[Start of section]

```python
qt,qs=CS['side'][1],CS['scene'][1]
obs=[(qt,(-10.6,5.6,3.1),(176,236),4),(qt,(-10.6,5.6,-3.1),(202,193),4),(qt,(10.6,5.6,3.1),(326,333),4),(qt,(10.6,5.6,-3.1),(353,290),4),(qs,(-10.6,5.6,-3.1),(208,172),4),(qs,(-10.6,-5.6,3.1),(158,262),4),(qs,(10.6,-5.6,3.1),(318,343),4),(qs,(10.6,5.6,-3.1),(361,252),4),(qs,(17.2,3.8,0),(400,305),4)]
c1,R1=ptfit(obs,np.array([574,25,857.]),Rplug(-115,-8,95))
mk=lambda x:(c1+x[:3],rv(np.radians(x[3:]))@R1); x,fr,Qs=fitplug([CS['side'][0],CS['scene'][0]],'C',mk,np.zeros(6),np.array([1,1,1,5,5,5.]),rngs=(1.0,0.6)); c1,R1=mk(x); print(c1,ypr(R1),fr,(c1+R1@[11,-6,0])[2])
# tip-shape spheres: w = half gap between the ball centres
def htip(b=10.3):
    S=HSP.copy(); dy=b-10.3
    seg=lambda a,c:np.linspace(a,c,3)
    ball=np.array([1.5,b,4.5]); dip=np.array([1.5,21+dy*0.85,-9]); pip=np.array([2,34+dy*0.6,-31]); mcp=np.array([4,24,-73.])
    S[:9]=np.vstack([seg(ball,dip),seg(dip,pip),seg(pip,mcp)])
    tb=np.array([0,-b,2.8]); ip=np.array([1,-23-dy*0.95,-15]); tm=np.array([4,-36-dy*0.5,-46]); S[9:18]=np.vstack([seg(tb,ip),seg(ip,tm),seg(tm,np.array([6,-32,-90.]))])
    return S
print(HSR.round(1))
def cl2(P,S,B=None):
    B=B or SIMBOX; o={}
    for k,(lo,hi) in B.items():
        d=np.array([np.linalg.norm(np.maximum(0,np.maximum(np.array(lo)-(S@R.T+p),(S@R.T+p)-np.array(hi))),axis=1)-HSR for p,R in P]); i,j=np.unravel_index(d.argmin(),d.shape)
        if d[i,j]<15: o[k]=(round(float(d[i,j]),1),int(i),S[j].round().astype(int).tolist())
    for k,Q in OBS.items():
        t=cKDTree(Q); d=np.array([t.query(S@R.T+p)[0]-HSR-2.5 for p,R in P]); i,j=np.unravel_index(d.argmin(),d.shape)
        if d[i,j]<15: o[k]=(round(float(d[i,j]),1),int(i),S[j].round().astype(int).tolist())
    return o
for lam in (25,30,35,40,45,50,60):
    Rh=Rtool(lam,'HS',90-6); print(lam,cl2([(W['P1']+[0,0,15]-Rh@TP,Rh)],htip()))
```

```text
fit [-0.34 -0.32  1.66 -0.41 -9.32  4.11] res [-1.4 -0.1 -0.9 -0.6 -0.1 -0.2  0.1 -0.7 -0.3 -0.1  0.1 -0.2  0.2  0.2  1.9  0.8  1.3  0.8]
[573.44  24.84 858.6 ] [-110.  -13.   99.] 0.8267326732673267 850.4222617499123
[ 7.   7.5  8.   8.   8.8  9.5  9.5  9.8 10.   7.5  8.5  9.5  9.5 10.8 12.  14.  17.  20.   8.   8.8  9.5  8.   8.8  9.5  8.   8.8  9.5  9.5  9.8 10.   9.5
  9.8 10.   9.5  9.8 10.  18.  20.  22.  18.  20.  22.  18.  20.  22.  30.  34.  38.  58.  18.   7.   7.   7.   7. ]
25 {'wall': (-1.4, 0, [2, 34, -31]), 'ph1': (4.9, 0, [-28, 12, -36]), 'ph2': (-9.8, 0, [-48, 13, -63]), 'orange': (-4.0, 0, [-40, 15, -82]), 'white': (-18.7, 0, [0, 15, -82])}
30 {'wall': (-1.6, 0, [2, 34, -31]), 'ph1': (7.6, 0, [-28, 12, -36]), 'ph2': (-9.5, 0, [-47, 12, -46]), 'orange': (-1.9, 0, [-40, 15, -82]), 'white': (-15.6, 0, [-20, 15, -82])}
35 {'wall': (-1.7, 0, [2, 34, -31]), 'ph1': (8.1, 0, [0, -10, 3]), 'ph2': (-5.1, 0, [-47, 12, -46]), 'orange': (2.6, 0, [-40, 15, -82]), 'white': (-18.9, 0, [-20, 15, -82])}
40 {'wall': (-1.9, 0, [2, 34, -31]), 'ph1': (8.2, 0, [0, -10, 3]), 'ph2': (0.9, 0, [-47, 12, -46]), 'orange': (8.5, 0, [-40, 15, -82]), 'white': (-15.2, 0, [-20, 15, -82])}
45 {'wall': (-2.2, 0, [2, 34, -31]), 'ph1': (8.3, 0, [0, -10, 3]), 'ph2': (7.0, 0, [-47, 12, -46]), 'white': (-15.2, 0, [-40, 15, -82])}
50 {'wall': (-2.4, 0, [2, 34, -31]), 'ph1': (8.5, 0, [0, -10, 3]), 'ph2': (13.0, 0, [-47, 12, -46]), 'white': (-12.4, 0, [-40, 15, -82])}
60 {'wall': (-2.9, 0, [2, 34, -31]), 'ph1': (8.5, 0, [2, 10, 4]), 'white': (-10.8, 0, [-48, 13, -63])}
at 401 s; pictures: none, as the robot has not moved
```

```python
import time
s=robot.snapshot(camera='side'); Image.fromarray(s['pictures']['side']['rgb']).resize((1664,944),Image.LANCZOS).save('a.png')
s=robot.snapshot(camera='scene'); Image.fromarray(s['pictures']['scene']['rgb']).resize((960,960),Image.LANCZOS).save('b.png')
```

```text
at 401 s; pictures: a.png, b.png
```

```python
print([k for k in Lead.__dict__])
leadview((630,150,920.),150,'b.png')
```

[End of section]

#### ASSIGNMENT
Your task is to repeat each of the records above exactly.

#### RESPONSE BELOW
```python
qt,qs=CS['side'][1],CS['scene'][1]
obs=[(qt,(-10.6,5.6,3.1),(176,236),4),(qt,(-10.6,5.6,-3.1),(202,193),4),(qt,(10.6,5.6,3.1),(326,333),4),(qt,(10.6,5.6,-3.1),(353,290),4),(qs,(-10.6,5.6,-3.1),(208,172),4),(qs,(-10.6,-5.6,3.1),(158,262),4),(qs,(10.6,-5.6,3.1),(318,343),4),(qs,(10.6,5.6,-3.1),(361,252),4),(qs,(17.2,3.8,0),(400,305),4)]
c1,R1=ptfit(obs,np.array([574,25,857.]),Rplug(-115,-8,95))
mk=lambda x:(c1+x[:3],rv(np.radians(x[3:]))@R1); x,fr,Qs=fitplug([CS['side'][0],CS['scene'][0]],'C',mk,np.zeros(6),np.array([1,1,1,5,5,5.]),rngs=(1.0,0.6)); c1,R1=mk(x); print(c1,ypr(R1),fr,(c1+R1@[11,-6,0])[2])
# tip-shape spheres: w = half gap between the ball centres
def htip(b=10.3):
    S=HSP.copy(); dy=b-10.3
    seg=lambda a,c:np.linspace(a,c,3)
    ball=np.array([1.5,b,4.5]); dip=np.array([1.5,21+dy*0.85,-9]); pip=np.array([2,34+dy*0.6,-31]); mcp=np.array([4,24,-73.])
    S[:9]=np.vstack([seg(ball,dip),seg(dip,pip),seg(pip,mcp)])
    tb=np.array([0,-b,2.8]); ip=np.array([1,-23-dy*0.95,-15]); tm=np.array([4,-36-dy*0.5,-46]); S[9:18]=np.vstack([seg(tb,ip),seg(ip,tm),seg(tm,np.array([6,-32,-90.]))])
    return S
print(HSR.round(1))
def cl2(P,S,B=None):
    B=B or SIMBOX; o={}
    for k,(lo,hi) in B.items():
        d=np.array([np.linalg.norm(np.maximum(0,np.maximum(np.array(lo)-(S@R.T+p),(S@R.T+p)-np.array(hi))),axis=1)-HSR for p,R in P]); i,j=np.unravel_index(d.argmin(),d.shape)
        if d[i,j]<15: o[k]=(round(float(d[i,j]),1),int(i),S[j].round().astype(int).tolist())
    for k,Q in OBS.items():
        t=cKDTree(Q); d=np.array([t.query(S@R.T+p)[0]-HSR-2.5 for p,R in P]); i,j=np.unravel_index(d.argmin(),d.shape)
        if d[i,j]<15: o[k]=(round(float(d[i,j]),1),int(i),S[j].round().astype(int).tolist())
    return o
for lam in (25,30,35,40,45,50,60):
    Rh=Rtool(lam,'HS',90-6); print(lam,cl2([(W['P1']+[0,0,15]-Rh@TP,Rh)],htip()))
```

```text
fit [-0.34 -0.32  1.66 -0.41 -9.32  4.11] res [-1.4 -0.1 -0.9 -0.6 -0.1 -0.2  0.1 -0.7 -0.3 -0.1  0.1 -0.2  0.2  0.2  1.9  0.8  1.3  0.8]
[573.44  24.84 858.6 ] [-110.  -13.   99.] 0.8267326732673267 850.4222617499123
[ 7.   7.5  8.   8.   8.8  9.5  9.5  9.8 10.   7.5  8.5  9.5  9.5 10.8 12.  14.  17.  20.   8.   8.8  9.5  8.   8.8  9.5  8.   8.8  9.5  9.5  9.8 10.   9.5
  9.8 10.   9.5  9.8 10.  18.  20.  22.  18.  20.  22.  18.  20.  22.  30.  34.  38.  58.  18.   7.   7.   7.   7. ]
25 {'wall': (-1.4, 0, [2, 34, -31]), 'ph1': (4.9, 0, [-28, 12, -36]), 'ph2': (-9.8, 0, [-48, 13, -63]), 'orange': (-4.0, 0, [-40, 15, -82]), 'white': (-18.7, 0, [0, 15, -82])}
30 {'wall': (-1.6, 0, [2, 34, -31]), 'ph1': (7.6, 0, [-28, 12, -36]), 'ph2': (-9.5, 0, [-47, 12, -46]), 'orange': (-1.9, 0, [-40, 15, -82]), 'white': (-15.6, 0, [-20, 15, -82])}
35 {'wall': (-1.7, 0, [2, 34, -31]), 'ph1': (8.1, 0, [0, -10, 3]), 'ph2': (-5.1, 0, [-47, 12, -46]), 'orange': (2.6, 0, [-40, 15, -82]), 'white': (-18.9, 0, [-20, 15, -82])}
40 {'wall': (-1.9, 0, [2, 34, -31]), 'ph1': (8.2, 0, [0, -10, 3]), 'ph2': (0.9, 0, [-47, 12, -46]), 'orange': (8.5, 0, [-40, 15, -82]), 'white': (-15.2, 0, [-20, 15, -82])}
45 {'wall': (-2.2, 0, [2, 34, -31]), 'ph1': (8.3, 0, [0, -10, 3]), 'ph2': (7.0, 0, [-47, 12, -46]), 'white': (-15.2, 0, [-40, 15, -82])}
50 {'wall': (-2.4, 0, [2, 34, -31]), 'ph1': (8.5, 0, [0, -10, 3]), 'ph2': (13.0, 0, [-47, 12, -46]), 'white': (-12.4, 0, [-40, 15, -82])}
60 {'wall': (-2.9, 0, [2, 34, -31]), 'ph1': (8.5, 0, [2, 10, 4]), 'white': (-10.8, 0, [-48, 13, -63])}
at 401 s; pictures: none, as the robot has not moved
```

```python
import time
s=robot.snapshot(camera='side'); Image.fromarray(s['pictures']['side']['rgb']).resize((1664,944),Image.LANCZOS).save('a.png')
s=robot.snapshot(camera='scene'); Image.fromarray(s['pictures']['scene']['rgb']).resize((960,960),Image.LANCZOS).save('b.png')
```

```text
at 401 s; pictures: a.png, b.png
```

```python
print([k for k in Lead.__dict__])
leadview((630,150,920.),150,'b.png')
```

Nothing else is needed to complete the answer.